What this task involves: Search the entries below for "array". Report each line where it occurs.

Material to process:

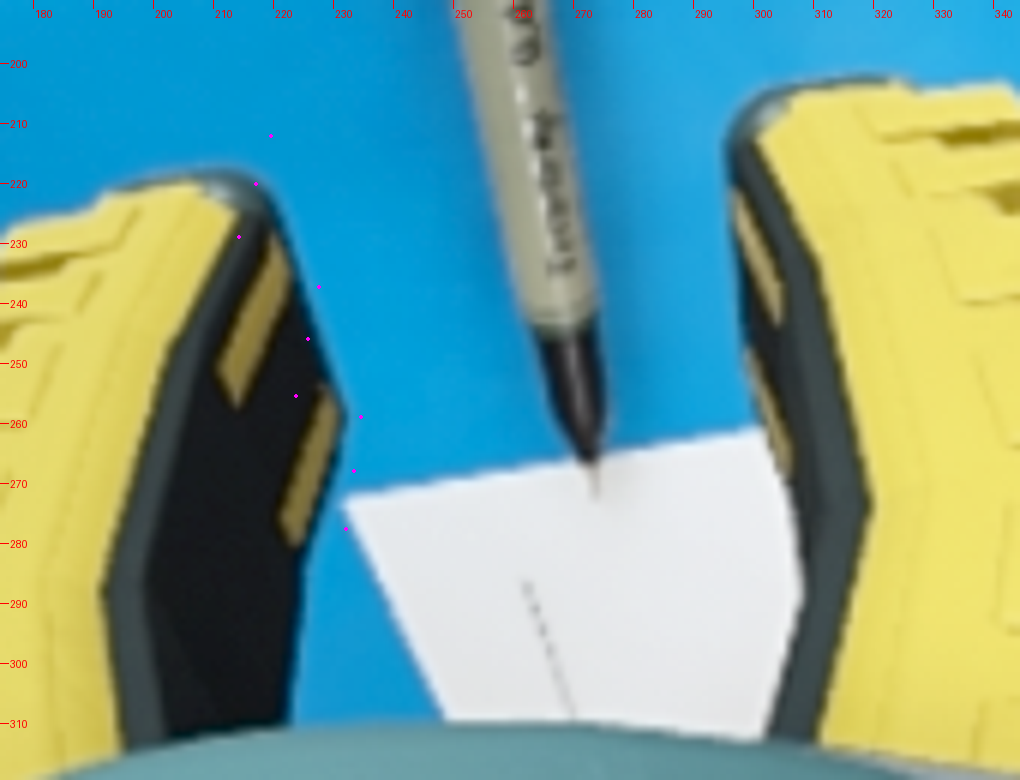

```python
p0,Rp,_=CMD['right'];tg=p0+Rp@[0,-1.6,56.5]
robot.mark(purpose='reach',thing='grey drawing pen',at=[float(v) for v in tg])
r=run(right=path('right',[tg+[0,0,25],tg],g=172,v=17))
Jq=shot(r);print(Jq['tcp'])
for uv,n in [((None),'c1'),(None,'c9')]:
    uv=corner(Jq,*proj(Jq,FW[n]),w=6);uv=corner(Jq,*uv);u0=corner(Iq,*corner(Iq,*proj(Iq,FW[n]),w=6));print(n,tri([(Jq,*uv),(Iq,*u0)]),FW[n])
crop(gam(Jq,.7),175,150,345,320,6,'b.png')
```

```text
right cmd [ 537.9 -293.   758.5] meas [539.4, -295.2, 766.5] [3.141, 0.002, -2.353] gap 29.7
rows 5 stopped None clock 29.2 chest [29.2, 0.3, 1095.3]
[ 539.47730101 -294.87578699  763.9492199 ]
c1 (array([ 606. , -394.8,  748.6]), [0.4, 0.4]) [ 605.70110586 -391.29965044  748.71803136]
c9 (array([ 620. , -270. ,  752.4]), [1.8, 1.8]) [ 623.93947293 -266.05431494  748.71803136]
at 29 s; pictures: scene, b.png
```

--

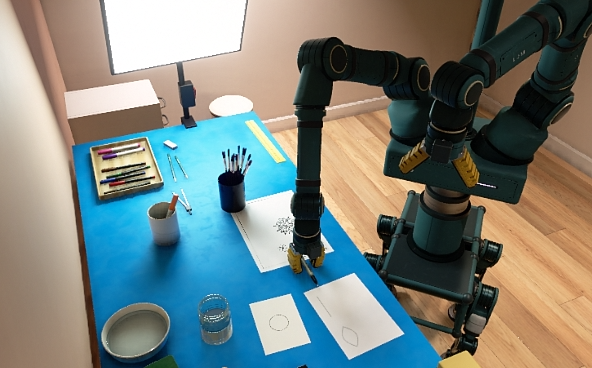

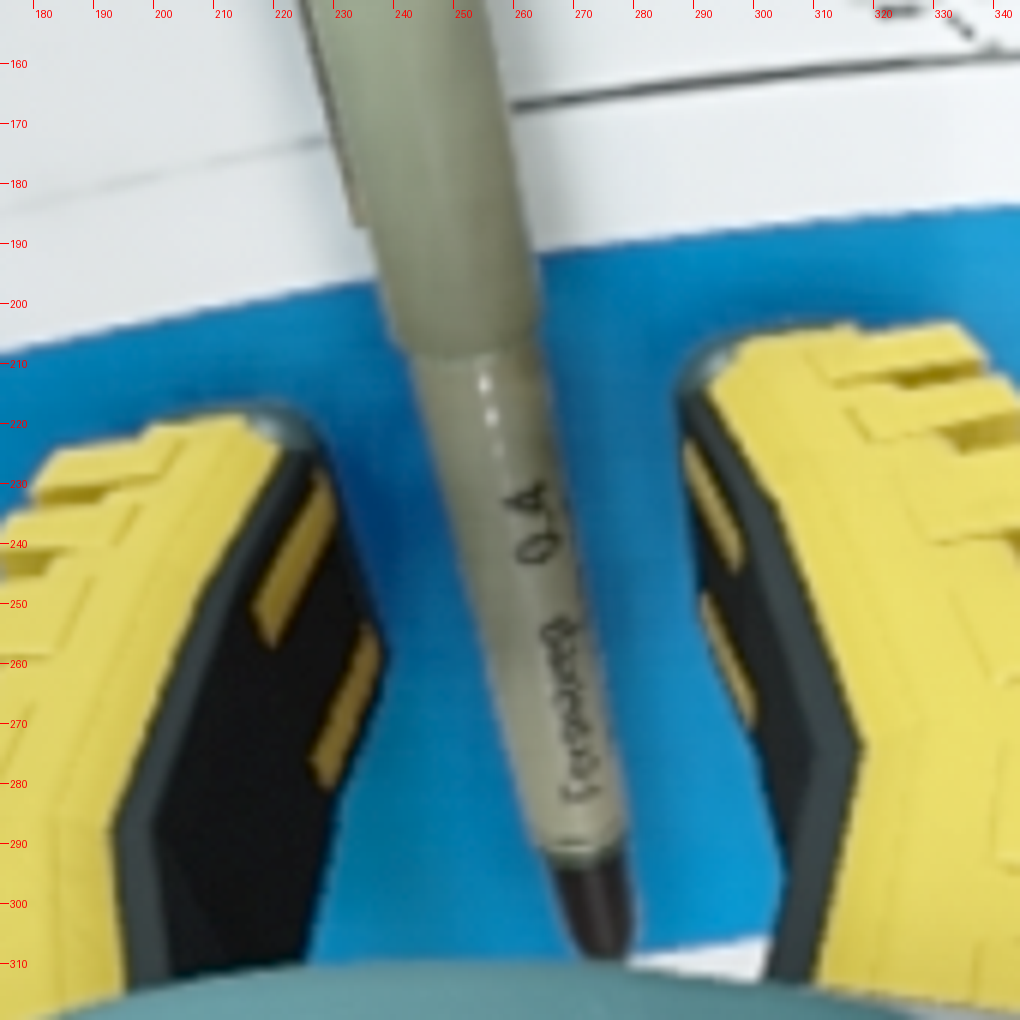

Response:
c1 (array([ 606. , -394.8,  748.6]), [0.4, 0.4]) [ 605.70110586 -391.29965044  748.71803136]
c9 (array([ 620. , -270. ,  752.4]), [1.8, 1.8]) [ 623.93947293 -266.05431494  748.71803136]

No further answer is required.